Published: 16 December 2014 | Author: Bernard Clarke

  • We expect mortgage lending to grow in 2015 and 2016, but more slowly than this year.
  • Gross and net lending of £240 billion and £38 billion respectively in 2016 would nevertheless represent the strongest performances since 2008.
  • A gentle upward trajectory for the mortgage market going forwards should calm macro-prudential concerns.
  • The proportion of cash-financed transactions has shown signs of stabilising in 2014, and may decline gently as mortgage availability continues to improve.
  • Prospects for economic growth, job creation and a pick-up in earnings are relatively positive, and these factors, along with the easing in interest rate expectations over recent months, should underpin housing market sentiment.
  • The welcome reform of stamp duty announced by the chancellor in his autumn statement will also benefit activity in the short-term.
  • Housing market activity has nudged lower since the summer. This is consistent with our long-standing view that affordability considerations would limit the scope for transactions to return to longer-run norms. We expect the pace of house purchase in 2015 and 2016 to be a little below this year’s level.
  • Buy-to-let lending should continue to make some headway, although this may be limited by uncertainties about the appetite to regulate it or the activities of landlords more generally.
  • Some further improvement in mortgage arrears and possessions is possible in 2015, before a relatively modest reversal as interest rates increase gently through the second half of our forecasting period. 

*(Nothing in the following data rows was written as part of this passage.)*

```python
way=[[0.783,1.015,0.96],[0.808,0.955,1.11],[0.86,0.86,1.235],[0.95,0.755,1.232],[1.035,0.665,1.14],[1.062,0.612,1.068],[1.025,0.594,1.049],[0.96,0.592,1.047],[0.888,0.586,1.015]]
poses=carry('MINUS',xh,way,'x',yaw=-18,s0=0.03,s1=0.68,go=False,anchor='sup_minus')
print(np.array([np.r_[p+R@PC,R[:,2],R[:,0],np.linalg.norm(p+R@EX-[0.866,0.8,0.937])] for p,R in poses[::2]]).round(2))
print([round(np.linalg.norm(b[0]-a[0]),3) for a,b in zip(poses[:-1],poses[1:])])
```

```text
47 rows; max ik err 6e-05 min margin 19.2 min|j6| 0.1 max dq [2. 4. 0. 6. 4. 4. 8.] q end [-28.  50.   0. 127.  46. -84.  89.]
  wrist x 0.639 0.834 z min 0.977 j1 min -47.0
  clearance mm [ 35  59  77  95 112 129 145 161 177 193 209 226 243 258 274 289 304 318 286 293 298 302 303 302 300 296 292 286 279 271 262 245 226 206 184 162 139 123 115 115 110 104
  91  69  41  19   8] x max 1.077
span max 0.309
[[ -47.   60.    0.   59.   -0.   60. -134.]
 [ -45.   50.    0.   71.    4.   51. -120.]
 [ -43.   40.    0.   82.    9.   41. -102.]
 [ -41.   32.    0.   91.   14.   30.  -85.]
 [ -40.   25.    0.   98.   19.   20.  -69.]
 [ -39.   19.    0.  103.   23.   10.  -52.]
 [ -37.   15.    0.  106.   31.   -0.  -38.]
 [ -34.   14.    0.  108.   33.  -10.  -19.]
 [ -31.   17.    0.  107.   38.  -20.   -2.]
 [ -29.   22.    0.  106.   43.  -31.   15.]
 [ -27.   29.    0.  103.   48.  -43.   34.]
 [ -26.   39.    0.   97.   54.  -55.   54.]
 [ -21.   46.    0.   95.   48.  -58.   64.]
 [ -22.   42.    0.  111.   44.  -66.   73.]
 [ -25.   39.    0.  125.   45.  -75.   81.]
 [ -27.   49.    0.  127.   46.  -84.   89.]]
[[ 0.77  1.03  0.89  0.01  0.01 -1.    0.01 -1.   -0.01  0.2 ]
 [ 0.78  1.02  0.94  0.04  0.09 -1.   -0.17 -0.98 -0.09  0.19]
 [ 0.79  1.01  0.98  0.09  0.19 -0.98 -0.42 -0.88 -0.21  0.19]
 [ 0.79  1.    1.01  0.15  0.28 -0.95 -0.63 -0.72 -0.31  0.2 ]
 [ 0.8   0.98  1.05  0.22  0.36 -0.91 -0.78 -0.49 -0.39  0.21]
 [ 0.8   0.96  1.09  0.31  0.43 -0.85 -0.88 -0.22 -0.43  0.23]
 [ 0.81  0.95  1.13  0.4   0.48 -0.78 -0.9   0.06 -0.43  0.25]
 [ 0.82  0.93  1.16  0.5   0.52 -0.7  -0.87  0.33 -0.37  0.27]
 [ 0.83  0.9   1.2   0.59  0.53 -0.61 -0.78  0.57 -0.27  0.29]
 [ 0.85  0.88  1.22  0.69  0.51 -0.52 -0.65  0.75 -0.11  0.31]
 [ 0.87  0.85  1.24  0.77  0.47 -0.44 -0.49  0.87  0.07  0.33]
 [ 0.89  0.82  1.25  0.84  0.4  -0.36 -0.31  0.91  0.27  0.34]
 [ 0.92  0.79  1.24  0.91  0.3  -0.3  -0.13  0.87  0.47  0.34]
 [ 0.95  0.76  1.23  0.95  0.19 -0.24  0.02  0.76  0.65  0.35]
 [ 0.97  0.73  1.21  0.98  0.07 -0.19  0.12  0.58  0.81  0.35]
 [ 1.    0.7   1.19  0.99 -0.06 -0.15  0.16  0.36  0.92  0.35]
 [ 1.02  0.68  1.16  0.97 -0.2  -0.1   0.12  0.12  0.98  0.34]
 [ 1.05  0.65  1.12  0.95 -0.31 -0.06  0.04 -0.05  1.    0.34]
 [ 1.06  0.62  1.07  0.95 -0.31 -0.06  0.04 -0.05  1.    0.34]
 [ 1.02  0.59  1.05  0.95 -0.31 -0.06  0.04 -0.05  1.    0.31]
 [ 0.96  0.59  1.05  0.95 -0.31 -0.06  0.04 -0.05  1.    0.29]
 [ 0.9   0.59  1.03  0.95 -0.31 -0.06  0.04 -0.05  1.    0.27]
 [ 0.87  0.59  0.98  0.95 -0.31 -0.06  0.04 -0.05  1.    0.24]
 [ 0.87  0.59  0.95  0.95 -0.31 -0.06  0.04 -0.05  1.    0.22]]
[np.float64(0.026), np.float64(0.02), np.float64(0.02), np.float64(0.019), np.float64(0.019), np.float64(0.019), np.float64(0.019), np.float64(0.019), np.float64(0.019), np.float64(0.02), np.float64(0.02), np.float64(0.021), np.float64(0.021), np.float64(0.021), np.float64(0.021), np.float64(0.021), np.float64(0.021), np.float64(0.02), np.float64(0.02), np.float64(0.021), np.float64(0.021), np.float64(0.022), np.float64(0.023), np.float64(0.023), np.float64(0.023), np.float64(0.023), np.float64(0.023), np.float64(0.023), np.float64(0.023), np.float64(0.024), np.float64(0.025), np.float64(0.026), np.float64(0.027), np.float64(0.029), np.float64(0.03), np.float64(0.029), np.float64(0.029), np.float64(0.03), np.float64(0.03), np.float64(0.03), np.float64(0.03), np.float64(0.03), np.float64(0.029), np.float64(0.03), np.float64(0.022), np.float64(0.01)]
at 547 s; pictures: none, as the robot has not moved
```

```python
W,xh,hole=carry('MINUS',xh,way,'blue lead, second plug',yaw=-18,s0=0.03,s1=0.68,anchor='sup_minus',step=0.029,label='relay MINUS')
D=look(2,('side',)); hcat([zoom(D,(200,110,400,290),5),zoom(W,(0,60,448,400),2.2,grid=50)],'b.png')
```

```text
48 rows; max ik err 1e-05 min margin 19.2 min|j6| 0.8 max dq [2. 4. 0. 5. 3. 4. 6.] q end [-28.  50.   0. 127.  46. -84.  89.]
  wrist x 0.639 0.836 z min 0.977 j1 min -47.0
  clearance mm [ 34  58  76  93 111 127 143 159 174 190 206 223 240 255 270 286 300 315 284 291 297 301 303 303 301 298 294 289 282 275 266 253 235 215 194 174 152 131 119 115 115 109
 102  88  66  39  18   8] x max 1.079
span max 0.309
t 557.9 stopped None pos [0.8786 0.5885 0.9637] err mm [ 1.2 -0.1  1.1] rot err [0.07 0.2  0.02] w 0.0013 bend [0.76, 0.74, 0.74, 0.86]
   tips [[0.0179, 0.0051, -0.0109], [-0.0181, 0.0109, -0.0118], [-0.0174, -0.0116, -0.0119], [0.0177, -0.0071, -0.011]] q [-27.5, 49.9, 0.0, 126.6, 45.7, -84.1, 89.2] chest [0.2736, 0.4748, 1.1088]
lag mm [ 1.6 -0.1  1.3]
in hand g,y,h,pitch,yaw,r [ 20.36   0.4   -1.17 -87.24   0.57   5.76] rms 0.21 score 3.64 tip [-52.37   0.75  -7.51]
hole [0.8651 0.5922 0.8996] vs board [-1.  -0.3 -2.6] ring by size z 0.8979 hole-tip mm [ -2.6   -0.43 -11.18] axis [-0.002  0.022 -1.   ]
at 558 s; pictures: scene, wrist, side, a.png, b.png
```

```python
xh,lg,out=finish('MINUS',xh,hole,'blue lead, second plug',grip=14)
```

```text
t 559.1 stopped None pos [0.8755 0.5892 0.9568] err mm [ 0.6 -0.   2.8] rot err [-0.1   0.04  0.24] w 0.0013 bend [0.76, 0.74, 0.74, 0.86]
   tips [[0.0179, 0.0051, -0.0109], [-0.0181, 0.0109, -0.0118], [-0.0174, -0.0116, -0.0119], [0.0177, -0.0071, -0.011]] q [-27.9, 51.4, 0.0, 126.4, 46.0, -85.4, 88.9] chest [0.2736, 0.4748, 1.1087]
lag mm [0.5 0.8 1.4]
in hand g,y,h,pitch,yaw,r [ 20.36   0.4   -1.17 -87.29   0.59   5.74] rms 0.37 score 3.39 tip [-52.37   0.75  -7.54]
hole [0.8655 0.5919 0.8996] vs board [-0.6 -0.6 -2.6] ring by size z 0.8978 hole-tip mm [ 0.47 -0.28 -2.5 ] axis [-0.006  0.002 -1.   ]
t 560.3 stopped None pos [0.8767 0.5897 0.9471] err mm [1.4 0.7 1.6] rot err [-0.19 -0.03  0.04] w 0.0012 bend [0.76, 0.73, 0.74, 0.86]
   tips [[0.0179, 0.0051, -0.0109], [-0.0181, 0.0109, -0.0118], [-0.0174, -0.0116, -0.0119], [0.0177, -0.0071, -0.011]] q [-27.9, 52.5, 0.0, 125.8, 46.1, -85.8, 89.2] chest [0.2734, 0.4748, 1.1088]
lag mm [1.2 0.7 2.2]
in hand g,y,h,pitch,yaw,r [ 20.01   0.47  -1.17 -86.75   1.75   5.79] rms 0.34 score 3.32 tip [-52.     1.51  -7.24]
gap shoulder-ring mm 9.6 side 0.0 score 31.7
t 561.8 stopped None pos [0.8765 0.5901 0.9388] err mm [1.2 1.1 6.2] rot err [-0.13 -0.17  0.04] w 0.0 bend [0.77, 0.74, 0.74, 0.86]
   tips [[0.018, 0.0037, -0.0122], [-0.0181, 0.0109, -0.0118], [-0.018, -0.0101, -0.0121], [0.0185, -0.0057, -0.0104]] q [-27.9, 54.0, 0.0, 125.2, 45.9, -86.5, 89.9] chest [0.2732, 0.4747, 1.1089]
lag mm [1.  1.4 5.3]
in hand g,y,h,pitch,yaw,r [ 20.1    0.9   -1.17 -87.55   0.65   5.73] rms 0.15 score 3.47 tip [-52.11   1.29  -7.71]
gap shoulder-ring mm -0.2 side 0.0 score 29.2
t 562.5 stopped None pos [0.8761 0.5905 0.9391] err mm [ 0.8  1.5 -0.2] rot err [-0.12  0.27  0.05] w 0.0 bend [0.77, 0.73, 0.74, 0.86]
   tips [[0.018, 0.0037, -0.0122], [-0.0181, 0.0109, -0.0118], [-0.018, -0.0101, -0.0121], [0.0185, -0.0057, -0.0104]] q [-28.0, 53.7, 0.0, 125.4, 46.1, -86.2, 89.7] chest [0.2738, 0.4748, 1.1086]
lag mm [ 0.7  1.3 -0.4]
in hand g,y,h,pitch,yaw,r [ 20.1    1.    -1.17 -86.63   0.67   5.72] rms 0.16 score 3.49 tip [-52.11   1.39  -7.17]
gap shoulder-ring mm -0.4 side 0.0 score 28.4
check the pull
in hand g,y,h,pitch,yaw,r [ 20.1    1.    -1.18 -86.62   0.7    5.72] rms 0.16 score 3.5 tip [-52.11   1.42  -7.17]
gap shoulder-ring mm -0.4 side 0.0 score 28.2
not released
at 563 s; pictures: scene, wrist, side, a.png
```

CML market view, December 2014

  Residential property transactions, UK
000s
gross advances


£bn
Net advances


£BN
Arrears, 2.5% or more of balance at end period Possessions in period
2006 1,670 345 110 113,000 21,000
2007 1,614 363 108 127,800 25,900
2008 900 254 41 182,600 40,000
2009 858 114 12 199,600 48,900
2010 886 135 8 175,800 38,500
2011 885 141 10 161,400 37,300
2012 932 145 10 157,900 33,900
2013 1,074 176 11 144,600 28,900
2014 1,225 207 25 121,000 21,000
  (1,230) (208) (20) (135,000) (25,000)
2015f 1,180 222 32 115,000 22,000
  (1,150) (220) (25) (145,000) (28,000)
2016f 1,180 240 38 130,000 25,000

 Note: figures in brackets show CML forecasts as at July 2014

Introduction

The UK experienced a strong upturn in housing market activity and mortgage lending through 2013 and the first half of 2014. 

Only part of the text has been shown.